La justification et la consolidation des rapports de dépendance repose sur divers éléments : souffrance considérable, pas d’amélioration de la part des aides proposées jus-qu’ici (notamment par la médecine traditionnelle), gratitude des personnes souffrantes envers les groupes endoctrinants qui leur promettent une guérison, énorme capital de confiance (que la raison ne parvient pas à l’expliquer) ainsi qu’une fascination particulière pour des promesses de guérison généralement rapide, totale et certaine.

Pour cette raison, la commission estime qu’il est évident que les patients ont besoin de la protection de l’Etat, notamment :

* contre les pratiques dangereuses pour la santé (outre les effets directs et néfastes de certaines pratiques, il faut également tenir compte que ces dernières peuvent avoir pour effet de dissuader le patient à recourir à une aide reconnue, à un médecin par exemple) ;

* en cas d’abus financier ;

* en cas de dol ou de volonté d’induire en erreur ;

* lorsque l’endoctrinement combine des pratiques thérapeutiques à des contenus doctrinaires plus larges qui visent à réduire le libre-arbitre et à entraver la liberté de l’individu concerné.

Au vu de ce besoin de protection qui vient d’être évoqué et en vertu de sa responsabilité en matière de coordination, le Conseil fédéral devrait s’engager pour que les cantons orientent leurs législations sanitaires en fonction des lignes directrice suivantes (3) :

* Les dispositions légales en vigueur doivent être appliquées ou adaptées aux nouveaux besoins et aux nouvelles opinions.

* Lorsqu’un canton décide de tolérer des pratiques thérapeutiques non scientifiques, il doit assurer que l’autorisation, l’inscription ou la simple autorisation des personnes qui appliquent ces pratiques ne permette pas de donner au public l’impression que l’Etat a testé l’efficacité ou l’innocuité de ces méthodes.

* L’obligation légale pour le thérapeute de renseigner ses patients sur les risques liés à la pratique de ces méthodes thérapeutiques non scientifiques.

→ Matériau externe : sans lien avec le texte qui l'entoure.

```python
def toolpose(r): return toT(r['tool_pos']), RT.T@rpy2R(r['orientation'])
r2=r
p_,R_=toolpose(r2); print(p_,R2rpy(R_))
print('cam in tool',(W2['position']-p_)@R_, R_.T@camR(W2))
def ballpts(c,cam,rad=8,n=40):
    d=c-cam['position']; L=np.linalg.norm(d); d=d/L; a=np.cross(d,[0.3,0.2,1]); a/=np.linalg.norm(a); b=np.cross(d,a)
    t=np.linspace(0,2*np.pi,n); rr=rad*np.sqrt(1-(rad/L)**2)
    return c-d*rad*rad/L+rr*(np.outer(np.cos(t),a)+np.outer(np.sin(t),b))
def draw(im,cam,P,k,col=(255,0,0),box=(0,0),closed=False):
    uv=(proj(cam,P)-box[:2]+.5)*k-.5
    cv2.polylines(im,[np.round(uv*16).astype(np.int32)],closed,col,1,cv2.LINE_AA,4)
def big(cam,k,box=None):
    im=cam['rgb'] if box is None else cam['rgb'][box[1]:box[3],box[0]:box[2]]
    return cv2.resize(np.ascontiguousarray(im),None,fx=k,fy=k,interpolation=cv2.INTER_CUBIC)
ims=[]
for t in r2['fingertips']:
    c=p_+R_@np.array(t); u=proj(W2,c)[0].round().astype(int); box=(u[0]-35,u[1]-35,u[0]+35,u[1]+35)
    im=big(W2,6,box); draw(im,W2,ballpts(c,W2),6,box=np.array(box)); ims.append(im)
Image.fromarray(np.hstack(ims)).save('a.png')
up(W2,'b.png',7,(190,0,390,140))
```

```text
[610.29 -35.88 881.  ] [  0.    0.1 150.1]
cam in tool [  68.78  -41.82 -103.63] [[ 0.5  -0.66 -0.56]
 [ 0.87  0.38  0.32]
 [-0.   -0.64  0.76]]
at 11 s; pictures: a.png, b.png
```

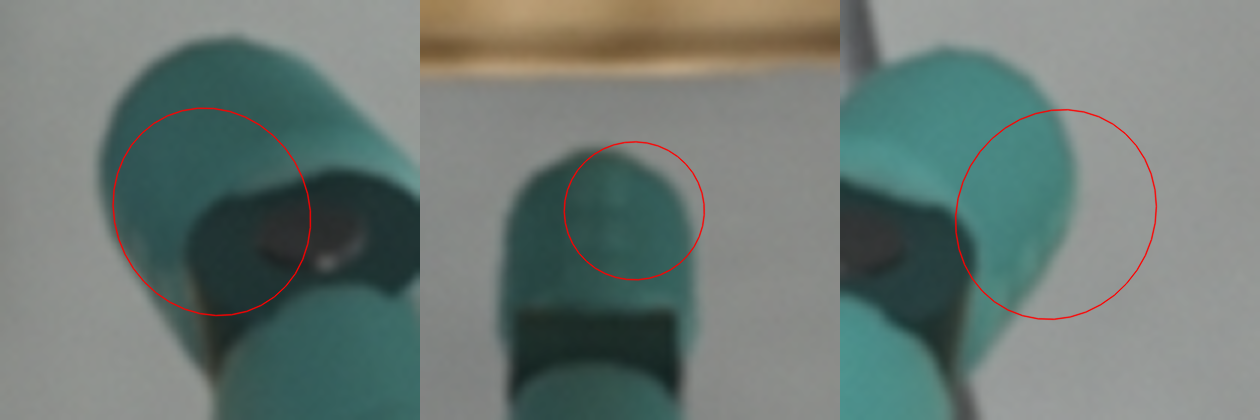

* L’interdiction de toute indication, toute assertion qui ne peut être prouvée, qui est fausse ou qui est susceptible d’induire le patient en erreur, tant sur ses propres méthodes théra-peutiques que sur celles des méthodes en concurrence (notamment de la médecine traditionnelle), et ceci tant pour la publicité que dans le cadre de publications ou de discus-sions avec les patients.

* L’obligation d’indiquer la méthode appliquée et, le cas échéant, la doctrine qui est à sa base. Cette obligation doit être liée à l’interdiction d’utiliser des méthodes non déclarées (l’hypnose par exemple).

* Il est nécessaire de veiller à ce que la réglementation ne puisse pas être contournée en prodiguant les actes thérapeutiques non pas dans le cadre d’un rapport soignant - patient, mais au sein d’un groupe dont l’organisation du travail est compartimentée.

Ces principes, qui ne gênent pratiquement pas les thérapeutes sérieux, permettraient de combattre efficacement les dérives liées aux activités des groupes endoctrinants.


(1) En Allemagne, le projet hambourgeois partait du principe général du renversement du fardeau de la preuve (indépendamment de l’information du participant). L’organisateur aurait donc dû prouver qu’il n’a pas causé le dommage intervenu. Ce principe a ensuite été abandonné étant donné que les " profils de risque des méthodes et techniques " utilisées dans ce domaine ne sont pas assez bien connus, voir le rapport final de la commission d’enquête du Bundestag allemand, p. 370.

(2) Voir article 3 cst. qui délimite les compétences de la Confédération de manière très étroite, notamment à la loi sur l’assurance-maladie et accidents, la loi sur les épidémies, loi sur les toxiques, brevets fédéraux ; voir Honsell, Handbuch des Arztrechtes, pp. 216 et ss. ainsi que 236 et ss.

(3) Le Grand Conseil de Bâle-Ville a réglé ces principes à l’occasion de la révision de la loi sur l’exercice des professions médicales. Il a introduit l’autorisation de la pratique de diverses médecines dites alternatives (comme l’acupuncture, la médecine traditionnelle chinoise ainsi que d’autres pratiques dites non scientifiques). La loi a été adoptée en mai 1997, il n’a pas été fait usage du délai référendaire. Les lignes directrices exposées ci-dessus sont contenues dans la loi et dans l’ordonnance entrant en vigueur le 1er juillet 1999.